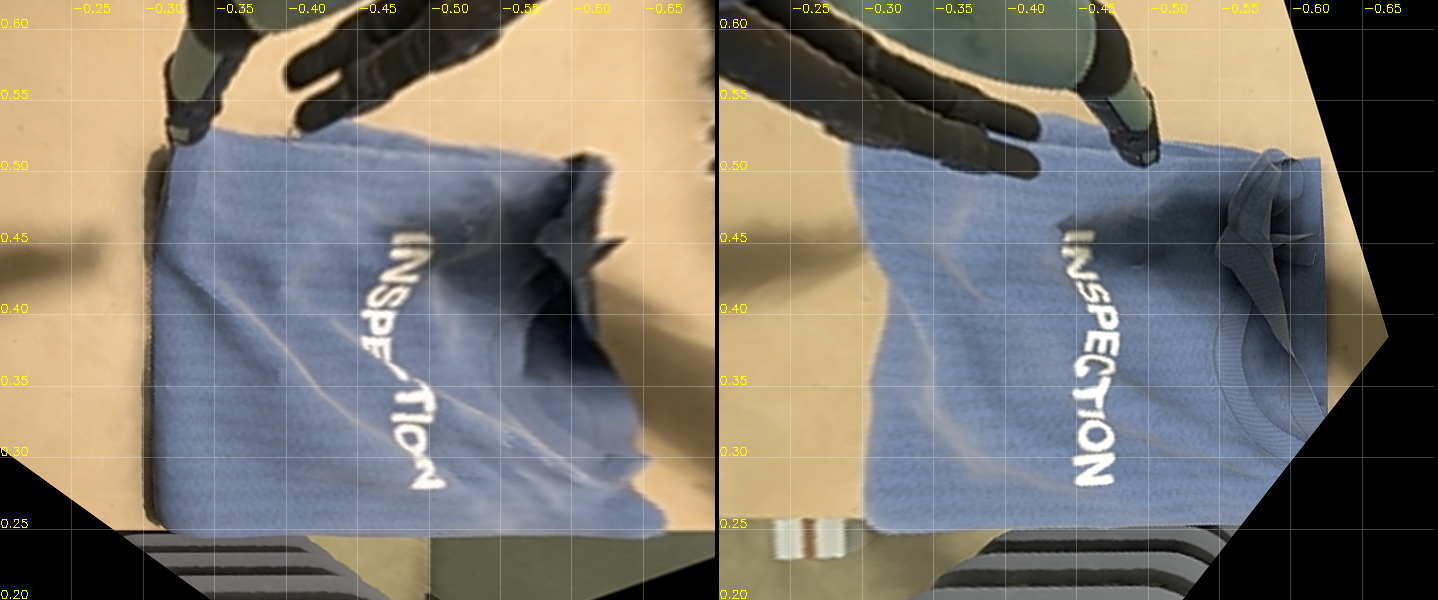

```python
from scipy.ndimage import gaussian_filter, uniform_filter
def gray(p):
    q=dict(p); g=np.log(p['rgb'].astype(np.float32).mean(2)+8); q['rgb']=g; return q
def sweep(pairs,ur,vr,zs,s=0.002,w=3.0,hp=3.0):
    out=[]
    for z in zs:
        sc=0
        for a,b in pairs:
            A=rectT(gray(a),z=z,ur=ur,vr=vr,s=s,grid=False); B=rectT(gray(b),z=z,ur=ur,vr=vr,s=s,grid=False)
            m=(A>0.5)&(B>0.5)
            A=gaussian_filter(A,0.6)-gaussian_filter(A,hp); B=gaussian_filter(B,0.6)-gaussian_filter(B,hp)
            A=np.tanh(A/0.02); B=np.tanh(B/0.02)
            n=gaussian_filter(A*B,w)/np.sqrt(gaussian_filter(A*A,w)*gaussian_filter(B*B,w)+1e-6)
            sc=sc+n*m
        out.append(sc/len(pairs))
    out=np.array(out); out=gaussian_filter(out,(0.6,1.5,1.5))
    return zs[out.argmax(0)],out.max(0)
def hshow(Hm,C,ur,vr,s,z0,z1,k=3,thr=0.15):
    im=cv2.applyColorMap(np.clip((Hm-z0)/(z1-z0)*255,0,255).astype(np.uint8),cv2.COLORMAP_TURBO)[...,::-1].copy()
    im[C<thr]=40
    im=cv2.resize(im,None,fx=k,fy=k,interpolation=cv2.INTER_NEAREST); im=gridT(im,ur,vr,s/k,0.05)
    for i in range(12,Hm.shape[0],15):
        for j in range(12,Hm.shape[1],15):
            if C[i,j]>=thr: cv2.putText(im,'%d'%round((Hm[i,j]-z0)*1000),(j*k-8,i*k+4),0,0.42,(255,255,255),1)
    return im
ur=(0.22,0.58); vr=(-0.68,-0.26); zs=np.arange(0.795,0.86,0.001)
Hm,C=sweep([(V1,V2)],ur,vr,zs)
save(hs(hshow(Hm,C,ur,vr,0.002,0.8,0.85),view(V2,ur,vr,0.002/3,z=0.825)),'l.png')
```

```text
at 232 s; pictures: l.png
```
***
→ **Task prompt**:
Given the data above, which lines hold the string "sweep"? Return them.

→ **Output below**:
def sweep(pairs,ur,vr,zs,s=0.002,w=3.0,hp=3.0):
Hm,C=sweep([(V1,V2)],ur,vr,zs)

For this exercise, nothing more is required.